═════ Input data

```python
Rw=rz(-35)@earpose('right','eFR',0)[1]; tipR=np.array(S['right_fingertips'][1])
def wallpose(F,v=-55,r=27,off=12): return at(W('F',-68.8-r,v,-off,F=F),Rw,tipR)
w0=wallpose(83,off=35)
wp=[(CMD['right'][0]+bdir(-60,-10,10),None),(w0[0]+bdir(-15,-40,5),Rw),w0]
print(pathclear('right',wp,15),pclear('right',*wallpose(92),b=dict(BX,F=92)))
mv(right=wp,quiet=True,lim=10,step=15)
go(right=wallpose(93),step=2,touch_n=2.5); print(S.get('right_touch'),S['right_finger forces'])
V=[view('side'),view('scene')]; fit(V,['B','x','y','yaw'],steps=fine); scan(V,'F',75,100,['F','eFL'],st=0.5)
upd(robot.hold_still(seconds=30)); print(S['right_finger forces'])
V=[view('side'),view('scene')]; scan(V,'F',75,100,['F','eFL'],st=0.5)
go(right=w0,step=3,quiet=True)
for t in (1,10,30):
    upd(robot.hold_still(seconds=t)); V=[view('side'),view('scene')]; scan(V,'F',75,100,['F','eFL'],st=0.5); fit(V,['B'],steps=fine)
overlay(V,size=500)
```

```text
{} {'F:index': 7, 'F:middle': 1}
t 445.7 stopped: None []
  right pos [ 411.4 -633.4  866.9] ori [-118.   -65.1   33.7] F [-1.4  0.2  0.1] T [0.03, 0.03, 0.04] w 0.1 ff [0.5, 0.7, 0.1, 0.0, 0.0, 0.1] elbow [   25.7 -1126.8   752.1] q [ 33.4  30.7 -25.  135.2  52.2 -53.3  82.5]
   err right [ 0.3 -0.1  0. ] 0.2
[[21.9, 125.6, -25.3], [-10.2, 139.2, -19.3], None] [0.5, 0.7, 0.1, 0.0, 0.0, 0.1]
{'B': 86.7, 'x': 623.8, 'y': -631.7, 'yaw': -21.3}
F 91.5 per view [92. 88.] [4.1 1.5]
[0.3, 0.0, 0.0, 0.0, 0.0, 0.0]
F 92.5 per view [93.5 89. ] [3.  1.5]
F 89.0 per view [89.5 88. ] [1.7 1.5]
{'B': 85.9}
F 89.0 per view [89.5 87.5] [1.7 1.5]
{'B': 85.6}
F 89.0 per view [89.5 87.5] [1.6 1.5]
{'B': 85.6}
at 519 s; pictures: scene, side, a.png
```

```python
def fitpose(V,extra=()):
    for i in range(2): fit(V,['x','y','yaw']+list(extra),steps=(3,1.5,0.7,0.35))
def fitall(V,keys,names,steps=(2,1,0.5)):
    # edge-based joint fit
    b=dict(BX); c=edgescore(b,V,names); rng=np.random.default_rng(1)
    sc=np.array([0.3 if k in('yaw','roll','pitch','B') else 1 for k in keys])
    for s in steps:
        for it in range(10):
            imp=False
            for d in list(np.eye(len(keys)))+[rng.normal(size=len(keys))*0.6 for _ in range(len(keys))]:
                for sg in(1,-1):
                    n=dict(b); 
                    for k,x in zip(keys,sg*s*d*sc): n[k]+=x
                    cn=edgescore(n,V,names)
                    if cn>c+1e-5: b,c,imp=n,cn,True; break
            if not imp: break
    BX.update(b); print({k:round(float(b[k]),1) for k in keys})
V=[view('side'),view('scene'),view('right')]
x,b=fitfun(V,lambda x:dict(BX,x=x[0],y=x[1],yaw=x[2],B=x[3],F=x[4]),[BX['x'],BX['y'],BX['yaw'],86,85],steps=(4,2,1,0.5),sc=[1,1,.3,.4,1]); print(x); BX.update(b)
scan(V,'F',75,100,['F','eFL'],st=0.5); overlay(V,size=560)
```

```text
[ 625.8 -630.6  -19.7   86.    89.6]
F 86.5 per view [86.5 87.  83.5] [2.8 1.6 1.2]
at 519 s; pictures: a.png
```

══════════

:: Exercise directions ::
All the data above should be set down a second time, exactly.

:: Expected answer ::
```python
Rw=rz(-35)@earpose('right','eFR',0)[1]; tipR=np.array(S['right_fingertips'][1])
def wallpose(F,v=-55,r=27,off=12): return at(W('F',-68.8-r,v,-off,F=F),Rw,tipR)
w0=wallpose(83,off=35)
wp=[(CMD['right'][0]+bdir(-60,-10,10),None),(w0[0]+bdir(-15,-40,5),Rw),w0]
print(pathclear('right',wp,15),pclear('right',*wallpose(92),b=dict(BX,F=92)))
mv(right=wp,quiet=True,lim=10,step=15)
go(right=wallpose(93),step=2,touch_n=2.5); print(S.get('right_touch'),S['right_finger forces'])
V=[view('side'),view('scene')]; fit(V,['B','x','y','yaw'],steps=fine); scan(V,'F',75,100,['F','eFL'],st=0.5)
upd(robot.hold_still(seconds=30)); print(S['right_finger forces'])
V=[view('side'),view('scene')]; scan(V,'F',75,100,['F','eFL'],st=0.5)
go(right=w0,step=3,quiet=True)
for t in (1,10,30):
    upd(robot.hold_still(seconds=t)); V=[view('side'),view('scene')]; scan(V,'F',75,100,['F','eFL'],st=0.5); fit(V,['B'],steps=fine)
overlay(V,size=500)
```

```text
{} {'F:index': 7, 'F:middle': 1}
t 445.7 stopped: None []
  right pos [ 411.4 -633.4  866.9] ori [-118.   -65.1   33.7] F [-1.4  0.2  0.1] T [0.03, 0.03, 0.04] w 0.1 ff [0.5, 0.7, 0.1, 0.0, 0.0, 0.1] elbow [   25.7 -1126.8   752.1] q [ 33.4  30.7 -25.  135.2  52.2 -53.3  82.5]
   err right [ 0.3 -0.1  0. ] 0.2
[[21.9, 125.6, -25.3], [-10.2, 139.2, -19.3], None] [0.5, 0.7, 0.1, 0.0, 0.0, 0.1]
{'B': 86.7, 'x': 623.8, 'y': -631.7, 'yaw': -21.3}
F 91.5 per view [92. 88.] [4.1 1.5]
[0.3, 0.0, 0.0, 0.0, 0.0, 0.0]
F 92.5 per view [93.5 89. ] [3.  1.5]
F 89.0 per view [89.5 88. ] [1.7 1.5]
{'B': 85.9}
F 89.0 per view [89.5 87.5] [1.7 1.5]
{'B': 85.6}
F 89.0 per view [89.5 87.5] [1.6 1.5]
{'B': 85.6}
at 519 s; pictures: scene, side, a.png
```

```python
def fitpose(V,extra=()):
    for i in range(2): fit(V,['x','y','yaw']+list(extra),steps=(3,1.5,0.7,0.35))
def fitall(V,keys,names,steps=(2,1,0.5)):
    # edge-based joint fit
    b=dict(BX); c=edgescore(b,V,names); rng=np.random.default_rng(1)
    sc=np.array([0.3 if k in('yaw','roll','pitch','B') else 1 for k in keys])
    for s in steps:
        for it in range(10):
            imp=False
            for d in list(np.eye(len(keys)))+[rng.normal(size=len(keys))*0.6 for _ in range(len(keys))]:
                for sg in(1,-1):
                    n=dict(b); 
                    for k,x in zip(keys,sg*s*d*sc): n[k]+=x
                    cn=edgescore(n,V,names)
                    if cn>c+1e-5: b,c,imp=n,cn,True; break
            if not imp: break
    BX.update(b); print({k:round(float(b[k]),1) for k in keys})
V=[view('side'),view('scene'),view('right')]
x,b=fitfun(V,lambda x:dict(BX,x=x[0],y=x[1],yaw=x[2],B=x[3],F=x[4]),[BX['x'],BX['y'],BX['yaw'],86,85],steps=(4,2,1,0.5),sc=[1,1,.3,.4,1]); print(x); BX.update(b)
scan(V,'F',75,100,['F','eFL'],st=0.5); overlay(V,size=560)
```

```text
[ 625.8 -630.6  -19.7   86.    89.6]
F 86.5 per view [86.5 87.  83.5] [2.8 1.6 1.2]
at 519 s; pictures: a.png
```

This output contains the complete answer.